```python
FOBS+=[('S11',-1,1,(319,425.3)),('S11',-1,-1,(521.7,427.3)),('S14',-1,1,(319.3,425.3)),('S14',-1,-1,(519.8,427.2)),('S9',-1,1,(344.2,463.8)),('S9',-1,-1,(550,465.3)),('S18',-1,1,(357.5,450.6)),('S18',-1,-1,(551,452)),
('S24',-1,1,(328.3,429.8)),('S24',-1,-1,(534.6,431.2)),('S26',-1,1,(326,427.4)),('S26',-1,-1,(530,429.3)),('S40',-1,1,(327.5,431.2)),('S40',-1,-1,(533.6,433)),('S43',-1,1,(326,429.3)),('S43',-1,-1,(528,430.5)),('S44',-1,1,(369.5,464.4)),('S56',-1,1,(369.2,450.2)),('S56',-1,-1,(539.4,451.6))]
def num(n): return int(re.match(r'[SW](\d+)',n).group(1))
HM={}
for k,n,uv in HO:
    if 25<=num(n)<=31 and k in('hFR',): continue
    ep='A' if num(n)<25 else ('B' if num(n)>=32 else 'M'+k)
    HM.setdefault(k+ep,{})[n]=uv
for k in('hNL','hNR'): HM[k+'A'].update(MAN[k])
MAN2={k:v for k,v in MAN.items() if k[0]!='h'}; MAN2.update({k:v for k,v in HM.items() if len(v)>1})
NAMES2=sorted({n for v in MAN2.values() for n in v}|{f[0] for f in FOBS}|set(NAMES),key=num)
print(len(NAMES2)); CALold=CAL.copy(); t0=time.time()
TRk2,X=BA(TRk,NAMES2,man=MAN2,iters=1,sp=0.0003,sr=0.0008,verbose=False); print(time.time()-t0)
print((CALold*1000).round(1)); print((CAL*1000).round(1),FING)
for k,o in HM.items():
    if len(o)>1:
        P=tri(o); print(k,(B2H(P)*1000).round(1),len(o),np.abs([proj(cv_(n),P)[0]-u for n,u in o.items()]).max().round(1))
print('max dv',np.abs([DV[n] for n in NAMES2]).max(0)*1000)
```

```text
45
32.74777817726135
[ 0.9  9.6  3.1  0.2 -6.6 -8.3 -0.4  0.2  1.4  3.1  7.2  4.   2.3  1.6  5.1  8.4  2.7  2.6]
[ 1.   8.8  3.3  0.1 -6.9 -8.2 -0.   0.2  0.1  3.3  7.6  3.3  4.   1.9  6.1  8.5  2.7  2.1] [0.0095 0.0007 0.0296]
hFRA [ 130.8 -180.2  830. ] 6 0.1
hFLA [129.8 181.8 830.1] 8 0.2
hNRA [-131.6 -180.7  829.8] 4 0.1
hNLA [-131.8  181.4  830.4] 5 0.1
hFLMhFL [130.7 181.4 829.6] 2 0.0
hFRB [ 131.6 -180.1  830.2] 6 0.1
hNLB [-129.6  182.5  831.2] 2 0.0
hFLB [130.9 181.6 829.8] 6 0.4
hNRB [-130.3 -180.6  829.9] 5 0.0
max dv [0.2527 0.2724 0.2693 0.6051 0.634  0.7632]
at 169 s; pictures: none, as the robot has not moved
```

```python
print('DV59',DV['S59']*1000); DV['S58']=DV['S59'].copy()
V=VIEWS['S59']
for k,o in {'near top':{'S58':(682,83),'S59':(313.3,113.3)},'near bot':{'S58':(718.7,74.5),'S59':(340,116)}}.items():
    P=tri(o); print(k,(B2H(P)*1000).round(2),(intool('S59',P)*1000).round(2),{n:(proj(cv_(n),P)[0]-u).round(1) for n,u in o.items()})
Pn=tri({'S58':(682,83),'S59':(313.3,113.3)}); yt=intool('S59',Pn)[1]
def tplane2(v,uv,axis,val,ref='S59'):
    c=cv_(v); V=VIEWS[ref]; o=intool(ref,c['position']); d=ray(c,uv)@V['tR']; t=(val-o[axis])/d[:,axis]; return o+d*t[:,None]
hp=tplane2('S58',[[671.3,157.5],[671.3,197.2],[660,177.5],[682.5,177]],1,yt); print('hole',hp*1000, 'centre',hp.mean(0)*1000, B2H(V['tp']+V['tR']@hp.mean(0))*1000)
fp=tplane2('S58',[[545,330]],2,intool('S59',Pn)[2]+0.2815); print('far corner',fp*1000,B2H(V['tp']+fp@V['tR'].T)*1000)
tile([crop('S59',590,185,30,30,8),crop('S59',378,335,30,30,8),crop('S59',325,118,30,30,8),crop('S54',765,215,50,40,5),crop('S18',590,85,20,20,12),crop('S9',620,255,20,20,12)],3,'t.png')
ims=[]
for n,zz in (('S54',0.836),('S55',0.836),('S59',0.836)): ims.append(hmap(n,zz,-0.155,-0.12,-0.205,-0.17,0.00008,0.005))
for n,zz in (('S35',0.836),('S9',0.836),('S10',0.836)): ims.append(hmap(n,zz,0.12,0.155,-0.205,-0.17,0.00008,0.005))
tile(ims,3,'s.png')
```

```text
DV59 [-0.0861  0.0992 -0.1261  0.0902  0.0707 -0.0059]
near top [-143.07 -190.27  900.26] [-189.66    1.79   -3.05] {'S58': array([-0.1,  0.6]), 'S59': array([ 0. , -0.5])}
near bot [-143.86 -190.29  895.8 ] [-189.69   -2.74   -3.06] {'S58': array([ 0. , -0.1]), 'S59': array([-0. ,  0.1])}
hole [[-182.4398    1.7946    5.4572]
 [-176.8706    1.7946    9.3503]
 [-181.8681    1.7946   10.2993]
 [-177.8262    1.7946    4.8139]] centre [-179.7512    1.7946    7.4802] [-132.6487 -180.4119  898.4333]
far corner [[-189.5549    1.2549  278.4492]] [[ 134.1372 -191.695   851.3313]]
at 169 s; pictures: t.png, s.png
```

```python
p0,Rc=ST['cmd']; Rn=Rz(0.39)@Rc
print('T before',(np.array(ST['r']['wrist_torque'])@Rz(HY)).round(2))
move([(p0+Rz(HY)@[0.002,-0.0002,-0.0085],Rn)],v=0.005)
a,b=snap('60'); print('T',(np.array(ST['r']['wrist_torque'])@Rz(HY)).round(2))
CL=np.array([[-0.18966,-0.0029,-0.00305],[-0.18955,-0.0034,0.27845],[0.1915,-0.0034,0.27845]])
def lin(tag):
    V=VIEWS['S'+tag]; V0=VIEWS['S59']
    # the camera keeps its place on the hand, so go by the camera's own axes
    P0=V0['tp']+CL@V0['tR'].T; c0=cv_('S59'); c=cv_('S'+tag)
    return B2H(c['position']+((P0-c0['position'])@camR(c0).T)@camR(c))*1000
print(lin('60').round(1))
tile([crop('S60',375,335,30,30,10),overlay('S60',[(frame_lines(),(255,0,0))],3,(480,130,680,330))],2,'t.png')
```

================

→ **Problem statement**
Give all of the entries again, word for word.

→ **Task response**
```python
FOBS+=[('S11',-1,1,(319,425.3)),('S11',-1,-1,(521.7,427.3)),('S14',-1,1,(319.3,425.3)),('S14',-1,-1,(519.8,427.2)),('S9',-1,1,(344.2,463.8)),('S9',-1,-1,(550,465.3)),('S18',-1,1,(357.5,450.6)),('S18',-1,-1,(551,452)),
('S24',-1,1,(328.3,429.8)),('S24',-1,-1,(534.6,431.2)),('S26',-1,1,(326,427.4)),('S26',-1,-1,(530,429.3)),('S40',-1,1,(327.5,431.2)),('S40',-1,-1,(533.6,433)),('S43',-1,1,(326,429.3)),('S43',-1,-1,(528,430.5)),('S44',-1,1,(369.5,464.4)),('S56',-1,1,(369.2,450.2)),('S56',-1,-1,(539.4,451.6))]
def num(n): return int(re.match(r'[SW](\d+)',n).group(1))
HM={}
for k,n,uv in HO:
    if 25<=num(n)<=31 and k in('hFR',): continue
    ep='A' if num(n)<25 else ('B' if num(n)>=32 else 'M'+k)
    HM.setdefault(k+ep,{})[n]=uv
for k in('hNL','hNR'): HM[k+'A'].update(MAN[k])
MAN2={k:v for k,v in MAN.items() if k[0]!='h'}; MAN2.update({k:v for k,v in HM.items() if len(v)>1})
NAMES2=sorted({n for v in MAN2.values() for n in v}|{f[0] for f in FOBS}|set(NAMES),key=num)
print(len(NAMES2)); CALold=CAL.copy(); t0=time.time()
TRk2,X=BA(TRk,NAMES2,man=MAN2,iters=1,sp=0.0003,sr=0.0008,verbose=False); print(time.time()-t0)
print((CALold*1000).round(1)); print((CAL*1000).round(1),FING)
for k,o in HM.items():
    if len(o)>1:
        P=tri(o); print(k,(B2H(P)*1000).round(1),len(o),np.abs([proj(cv_(n),P)[0]-u for n,u in o.items()]).max().round(1))
print('max dv',np.abs([DV[n] for n in NAMES2]).max(0)*1000)
```

```text
45
32.74777817726135
[ 0.9  9.6  3.1  0.2 -6.6 -8.3 -0.4  0.2  1.4  3.1  7.2  4.   2.3  1.6  5.1  8.4  2.7  2.6]
[ 1.   8.8  3.3  0.1 -6.9 -8.2 -0.   0.2  0.1  3.3  7.6  3.3  4.   1.9  6.1  8.5  2.7  2.1] [0.0095 0.0007 0.0296]
hFRA [ 130.8 -180.2  830. ] 6 0.1
hFLA [129.8 181.8 830.1] 8 0.2
hNRA [-131.6 -180.7  829.8] 4 0.1
hNLA [-131.8  181.4  830.4] 5 0.1
hFLMhFL [130.7 181.4 829.6] 2 0.0
hFRB [ 131.6 -180.1  830.2] 6 0.1
hNLB [-129.6  182.5  831.2] 2 0.0
hFLB [130.9 181.6 829.8] 6 0.4
hNRB [-130.3 -180.6  829.9] 5 0.0
max dv [0.2527 0.2724 0.2693 0.6051 0.634  0.7632]
at 169 s; pictures: none, as the robot has not moved
```

```python
print('DV59',DV['S59']*1000); DV['S58']=DV['S59'].copy()
V=VIEWS['S59']
for k,o in {'near top':{'S58':(682,83),'S59':(313.3,113.3)},'near bot':{'S58':(718.7,74.5),'S59':(340,116)}}.items():
    P=tri(o); print(k,(B2H(P)*1000).round(2),(intool('S59',P)*1000).round(2),{n:(proj(cv_(n),P)[0]-u).round(1) for n,u in o.items()})
Pn=tri({'S58':(682,83),'S59':(313.3,113.3)}); yt=intool('S59',Pn)[1]
def tplane2(v,uv,axis,val,ref='S59'):
    c=cv_(v); V=VIEWS[ref]; o=intool(ref,c['position']); d=ray(c,uv)@V['tR']; t=(val-o[axis])/d[:,axis]; return o+d*t[:,None]
hp=tplane2('S58',[[671.3,157.5],[671.3,197.2],[660,177.5],[682.5,177]],1,yt); print('hole',hp*1000, 'centre',hp.mean(0)*1000, B2H(V['tp']+V['tR']@hp.mean(0))*1000)
fp=tplane2('S58',[[545,330]],2,intool('S59',Pn)[2]+0.2815); print('far corner',fp*1000,B2H(V['tp']+fp@V['tR'].T)*1000)
tile([crop('S59',590,185,30,30,8),crop('S59',378,335,30,30,8),crop('S59',325,118,30,30,8),crop('S54',765,215,50,40,5),crop('S18',590,85,20,20,12),crop('S9',620,255,20,20,12)],3,'t.png')
ims=[]
for n,zz in (('S54',0.836),('S55',0.836),('S59',0.836)): ims.append(hmap(n,zz,-0.155,-0.12,-0.205,-0.17,0.00008,0.005))
for n,zz in (('S35',0.836),('S9',0.836),('S10',0.836)): ims.append(hmap(n,zz,0.12,0.155,-0.205,-0.17,0.00008,0.005))
tile(ims,3,'s.png')
```

```text
DV59 [-0.0861  0.0992 -0.1261  0.0902  0.0707 -0.0059]
near top [-143.07 -190.27  900.26] [-189.66    1.79   -3.05] {'S58': array([-0.1,  0.6]), 'S59': array([ 0. , -0.5])}
near bot [-143.86 -190.29  895.8 ] [-189.69   -2.74   -3.06] {'S58': array([ 0. , -0.1]), 'S59': array([-0. ,  0.1])}
hole [[-182.4398    1.7946    5.4572]
 [-176.8706    1.7946    9.3503]
 [-181.8681    1.7946   10.2993]
 [-177.8262    1.7946    4.8139]] centre [-179.7512    1.7946    7.4802] [-132.6487 -180.4119  898.4333]
far corner [[-189.5549    1.2549  278.4492]] [[ 134.1372 -191.695   851.3313]]
at 169 s; pictures: t.png, s.png
```

```python
p0,Rc=ST['cmd']; Rn=Rz(0.39)@Rc
print('T before',(np.array(ST['r']['wrist_torque'])@Rz(HY)).round(2))
move([(p0+Rz(HY)@[0.002,-0.0002,-0.0085],Rn)],v=0.005)
a,b=snap('60'); print('T',(np.array(ST['r']['wrist_torque'])@Rz(HY)).round(2))
CL=np.array([[-0.18966,-0.0029,-0.00305],[-0.18955,-0.0034,0.27845],[0.1915,-0.0034,0.27845]])
def lin(tag):
    V=VIEWS['S'+tag]; V0=VIEWS['S59']
    # the camera keeps its place on the hand, so go by the camera's own axes
    P0=V0['tp']+CL@V0['tR'].T; c0=cv_('S59'); c=cv_('S'+tag)
    return B2H(c['position']+((P0-c0['position'])@camR(c0).T)@camR(c))*1000
print(lin('60').round(1))
tile([crop('S60',375,335,30,30,10),overlay('S60',[(frame_lines(),(255,0,0))],3,(480,130,680,330))],2,'t.png')
```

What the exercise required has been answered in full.